The management of neuro-Behçet's disease includes treatment of acute attacks and prevention of relapses. The treatment of acute attacks is achieved by high-dose intravenous corticosteroids followed by maintenance treatment with oral steroids for 6–12 months depending on the type and severity of the neurological involvement. Immunosuppressants are used to prevent relapses. Oral immunosuppressants such as azathioprine and mycophenolate are the most commonly used. Patients who are refractory or who cannot tolerate these medications can be managed by cyclophosphamide, interferon alpha, or anti-TNF-α monoclonal antibodies such as infliximab, etanercept, and adalimumab [19,20,21]. All our patients received high-dose intravenous corticosteroids and 3 patients cyclophosphamide for acute attack. Patients requiring cyclophosphamide had poor outcome. The proinflammatory cytokines IL-6 and IL-8 are reported to be elevated in the acute and chronic progressive NBD with significant decrease following initiation of treatment and levels of IL-17, IL-21 has also been found to be increased in NBD [22, 23].

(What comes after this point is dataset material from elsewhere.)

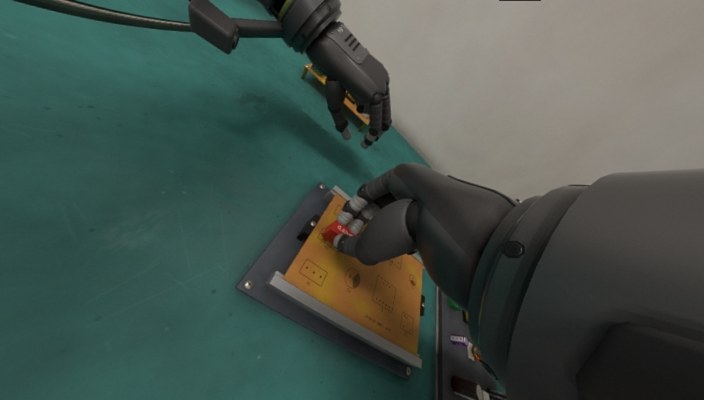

The strength of the study is the detailed description of patients with NBD from India wherein the prevalence and index of clinical suspicion is low. The limitation of this study was very small sample size of 12 patients, non-representation of npNBD, lack of detailed medical evaluation for systemic BD and short follow-up. NBD as etiology of dural sinus thrombosis in Indian sub-continent is very rare and NBD is not considered as a cause for dural sinus thrombosis in routine clinical practice. Hence, there was non-representation of npNBD in our cohort.